Samarcande c’est l’aventure d’un manuscrit né au XI ème siècle égaré et retrouvé des siècles plus tard. Il parle d’Omar Khayyam, l’un des plus grands écrivains et savant persan, qui serait né le 18 mai 1048 à Nichapour en Perse (Iran) et mort le 04 décembre 1131.

Ce livre c’est l’histoire d’un philosophe, d’un politique et d’un fanatique qui veut tout tout de suite.

Omar Khayyam grand intellectuel, poète, libre penseur, médecin, philosophe, astrologue, génie de la Perse parcourt les routes et arrive à Samarcande. Il s’y fait rouer de coups puis il est accusé d’être un alchimiste par ses tortionnaires devant Abou-Taher le grand juge alors que cette spécialisation est condamnée par la loi. Mais il est libéré, reconnu innocent par ce dernier, et accueilli en tant que savant.

Abou Taher lui demande de l’accompagner devant le Nasr Khan, le souverain. Il y retrouve Djahane une poétesse qui suit la cour.  Elle devient sa maîtresse et s’offre à lui dans sa maison. Elle a la même sensibilité mais lui est diamétralement opposée.

Un jour il  rencontre sur sa route Hassan Sabbah qui deviendra plus tard le fondateur de l’ordre des assassins, la secte la plus redoutable de l’histoire.

Djahane est assassinée lors d’intrigues de la cour dont elle aimait contrairement à Omar participer. Omar la pleure mais doit fuir car accusé dans le complot. Il est condamné à mort. On doit venir l’emprisonner mais il est sauvé par Varta l’arménien et ancien garde du corps de Nizam-el-Molk, assassiné. Il quitte la maison qu’on lui avait donnée avec seulement son manuscrit, son écritoire, sa gourde et une bourse gonflée d’or (p136).

Il se met à errer sur les chemins. Varta devient son valet. Il est proche de lui et le suit (p135-136). Il lui avoue, un jour, qu’au départ, il a suivi Omar pour qu’il le conduise auprès d’Hassan, l’assassin de son Maître, qu’il voulait venger (p149) Mais il lui indique qu’il s’est attaché ensuite à lui sans avoir ensuite d’autre but.

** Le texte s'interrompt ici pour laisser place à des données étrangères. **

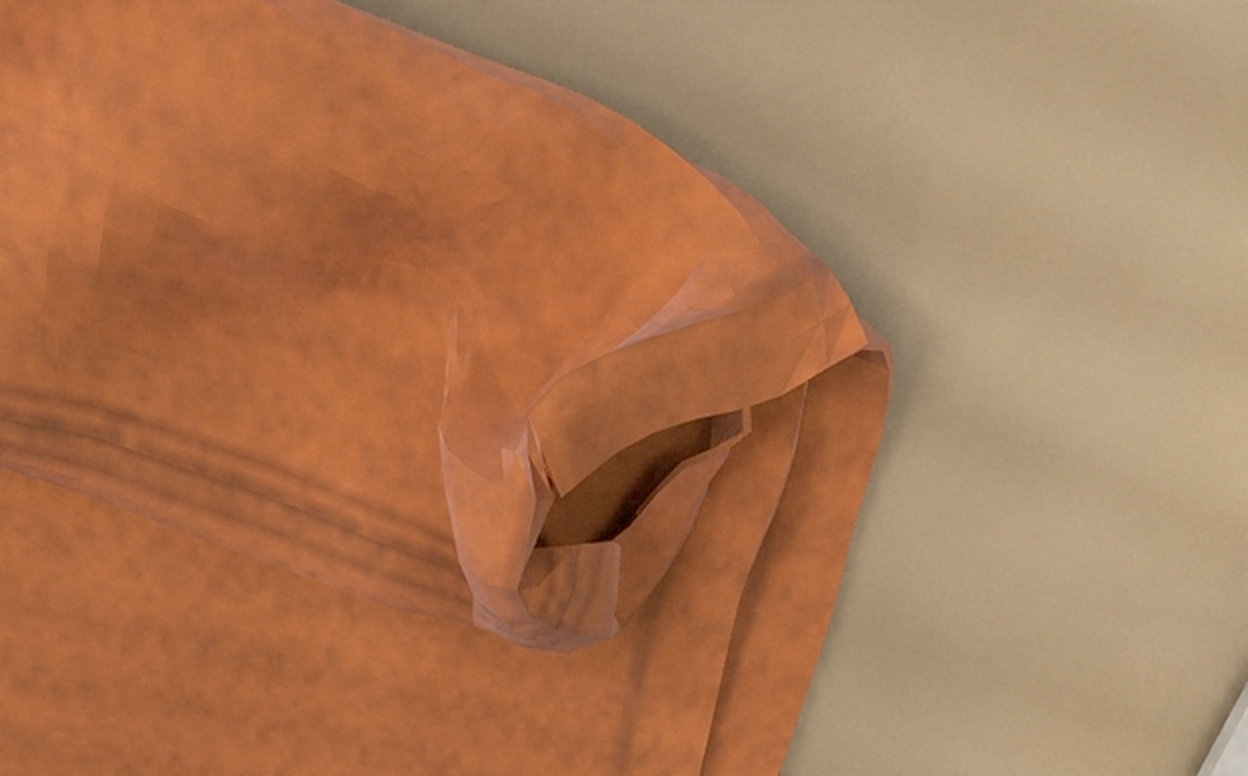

Un soir, Omar voit que son manuscrit a été bougé dans sa cachette pendant son sommeil. Ce ne peut-être que les disciples d’Hassan. Une lettre d’Hassan Sabbah est glissée dans ce manuscrit où il lui demande de le rejoindre à Alamout. Omar s’y refuse. Il charge Varta de surveiller son manuscrit. Varta le lit.

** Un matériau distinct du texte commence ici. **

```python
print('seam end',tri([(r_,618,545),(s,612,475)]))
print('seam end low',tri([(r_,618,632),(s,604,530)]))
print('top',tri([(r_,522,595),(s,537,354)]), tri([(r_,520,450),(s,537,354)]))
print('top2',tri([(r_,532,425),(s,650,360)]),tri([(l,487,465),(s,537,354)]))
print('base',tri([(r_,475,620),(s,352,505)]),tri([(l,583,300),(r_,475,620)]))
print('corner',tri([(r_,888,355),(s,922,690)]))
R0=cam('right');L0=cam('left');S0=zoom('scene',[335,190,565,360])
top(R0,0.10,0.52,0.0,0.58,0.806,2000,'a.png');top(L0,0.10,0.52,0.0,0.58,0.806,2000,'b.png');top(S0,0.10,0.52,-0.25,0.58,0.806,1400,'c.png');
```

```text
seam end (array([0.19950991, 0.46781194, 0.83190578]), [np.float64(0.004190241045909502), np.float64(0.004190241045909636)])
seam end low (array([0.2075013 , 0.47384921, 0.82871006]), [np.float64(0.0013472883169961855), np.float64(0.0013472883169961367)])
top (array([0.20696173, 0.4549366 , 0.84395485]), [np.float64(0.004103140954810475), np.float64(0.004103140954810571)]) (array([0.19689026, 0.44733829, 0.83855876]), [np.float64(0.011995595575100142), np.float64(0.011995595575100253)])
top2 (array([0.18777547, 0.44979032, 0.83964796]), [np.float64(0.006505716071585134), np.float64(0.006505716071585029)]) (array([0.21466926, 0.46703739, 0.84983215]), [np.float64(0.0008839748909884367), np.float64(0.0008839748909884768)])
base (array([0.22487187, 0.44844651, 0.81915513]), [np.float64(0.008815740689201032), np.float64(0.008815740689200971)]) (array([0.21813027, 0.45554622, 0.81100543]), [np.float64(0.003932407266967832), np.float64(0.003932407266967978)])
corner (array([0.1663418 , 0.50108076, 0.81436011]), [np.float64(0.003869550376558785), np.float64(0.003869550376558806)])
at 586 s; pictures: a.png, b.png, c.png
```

Omar y a rédigé l’histoire de ce manuscrit, son enfance à Nichapour, sa jeunesse à Samarcande, sa renommée à Ispahan et ses rencontres (p151). Mais une nuit Varta est assassiné dans sa chambre et le manuscrit emporté (p151). Il est emporté sur le chemin d’Alamout, ce repère imprenable où se trouve Hassan et ses disciples.

Omar Kayyam est un adorateur de la vie. Il visite la Mecque s’y recueille et la décrit. En chemin des Lettrés l’interrogent sur l’astrologie, l’algèbre, la médecine, les questions religieuses. Puis il est traité de mécréant et d’hérétique où il se trouve et doit quitter précipitamment chaque ville. Il recherche alors de nouveaux mécènes.

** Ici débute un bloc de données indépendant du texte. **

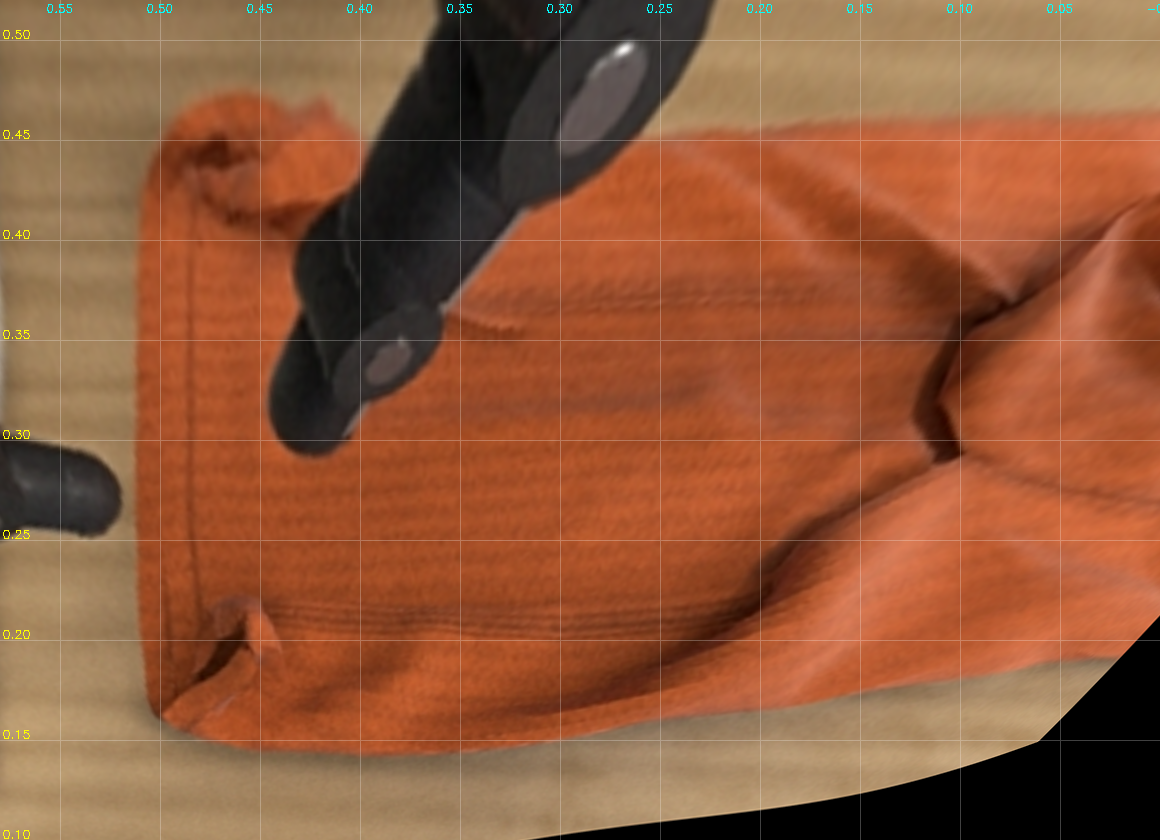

Il continue son errance et écrit puis il décide de revenir à sa ville natale, Nichapour, pour y finir sa vie (p152). Il y meurt à l’âge de 84 ans.

Hassan mourut à l’âge de 80 ans. Les enfants de ses disciples devinrent réfractaires à ses directives. Le 4ème grand maître qui le remplaça fut appelé  » le Rédempteur « . Il redonna de la liberté à ses fidèles en leur disant qu’ils pouvaient profiter de tout (p156/157).

Les Mongols envahirent Alamout. Ils la détruisirent. Un homme était chargé de sauver les ouvrages les plus importants (p161).

CONCLUSION SUR DEUX DES PERSONNAGES PRINCIPAUX :

Hassan Sabba est le fondateur de l’ordre des assassins, la secte la plus redoutable de l’histoire. Il sème la subversion sur les terres de l’islam avec ses disciples. Il leur apprend à tuer. Il leur fait espérer l’atteinte du paradis. Il les entraîne en permanence à tuer. Ils sont redoutés. 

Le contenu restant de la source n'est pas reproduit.